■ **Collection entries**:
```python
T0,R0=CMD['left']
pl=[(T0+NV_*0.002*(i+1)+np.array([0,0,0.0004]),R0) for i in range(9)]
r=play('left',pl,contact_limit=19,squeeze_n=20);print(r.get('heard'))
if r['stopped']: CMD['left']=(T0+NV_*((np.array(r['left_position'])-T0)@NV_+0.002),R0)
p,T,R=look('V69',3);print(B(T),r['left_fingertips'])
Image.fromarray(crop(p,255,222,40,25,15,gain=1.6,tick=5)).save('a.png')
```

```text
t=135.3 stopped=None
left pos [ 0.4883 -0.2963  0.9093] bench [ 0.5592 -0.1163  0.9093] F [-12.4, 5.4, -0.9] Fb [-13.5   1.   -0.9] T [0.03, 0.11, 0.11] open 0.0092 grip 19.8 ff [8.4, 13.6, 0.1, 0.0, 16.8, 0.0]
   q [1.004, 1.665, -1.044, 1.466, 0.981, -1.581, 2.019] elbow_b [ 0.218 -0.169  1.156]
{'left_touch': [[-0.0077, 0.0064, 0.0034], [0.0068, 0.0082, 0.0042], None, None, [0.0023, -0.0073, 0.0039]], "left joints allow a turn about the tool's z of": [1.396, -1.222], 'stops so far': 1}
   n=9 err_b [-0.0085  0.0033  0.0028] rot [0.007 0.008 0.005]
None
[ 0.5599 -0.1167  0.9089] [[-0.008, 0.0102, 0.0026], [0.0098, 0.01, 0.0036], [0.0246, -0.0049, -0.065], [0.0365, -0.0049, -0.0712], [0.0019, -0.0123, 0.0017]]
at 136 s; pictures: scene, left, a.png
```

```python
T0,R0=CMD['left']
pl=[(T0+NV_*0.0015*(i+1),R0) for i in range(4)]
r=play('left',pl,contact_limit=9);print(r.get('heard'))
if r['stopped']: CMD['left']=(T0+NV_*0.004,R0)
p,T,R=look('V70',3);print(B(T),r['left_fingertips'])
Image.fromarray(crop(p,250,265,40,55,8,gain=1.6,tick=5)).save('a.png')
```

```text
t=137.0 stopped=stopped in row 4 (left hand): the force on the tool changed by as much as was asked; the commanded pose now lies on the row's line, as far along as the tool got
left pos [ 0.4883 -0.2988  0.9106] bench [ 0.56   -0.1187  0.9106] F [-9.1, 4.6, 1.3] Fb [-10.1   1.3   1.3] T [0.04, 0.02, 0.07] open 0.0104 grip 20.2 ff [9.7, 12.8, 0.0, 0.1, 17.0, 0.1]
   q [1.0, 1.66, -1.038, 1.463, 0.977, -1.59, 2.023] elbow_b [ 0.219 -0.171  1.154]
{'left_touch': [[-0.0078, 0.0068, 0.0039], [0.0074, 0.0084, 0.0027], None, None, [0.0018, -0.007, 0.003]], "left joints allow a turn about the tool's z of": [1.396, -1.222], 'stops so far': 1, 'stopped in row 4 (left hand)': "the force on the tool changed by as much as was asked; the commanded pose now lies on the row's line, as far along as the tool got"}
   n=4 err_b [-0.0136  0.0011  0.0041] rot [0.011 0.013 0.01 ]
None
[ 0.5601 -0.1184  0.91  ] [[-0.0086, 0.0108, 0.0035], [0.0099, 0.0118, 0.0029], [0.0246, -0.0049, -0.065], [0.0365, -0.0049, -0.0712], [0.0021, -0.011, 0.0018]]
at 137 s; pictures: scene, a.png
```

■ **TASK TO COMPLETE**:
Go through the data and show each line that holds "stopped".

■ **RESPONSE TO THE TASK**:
if r['stopped']: CMD['left']=(T0+NV_*((np.array(r['left_position'])-T0)@NV_+0.002),R0)
t=135.3 stopped=None
if r['stopped']: CMD['left']=(T0+NV_*0.004,R0)
t=137.0 stopped=stopped in row 4 (left hand): the force on the tool changed by as much as was asked; the commanded pose now lies on the row's line, as far along as the tool got
{'left_touch': [[-0.0078, 0.0068, 0.0039], [0.0074, 0.0084, 0.0027], None, None, [0.0018, -0.007, 0.003]], "left joints allow a turn about the tool's z of": [1.396, -1.222], 'stops so far': 1, 'stopped in row 4 (left hand)': "the force on the tool changed by as much as was asked; the commanded pose now lies on the row's line, as far along as the tool got"}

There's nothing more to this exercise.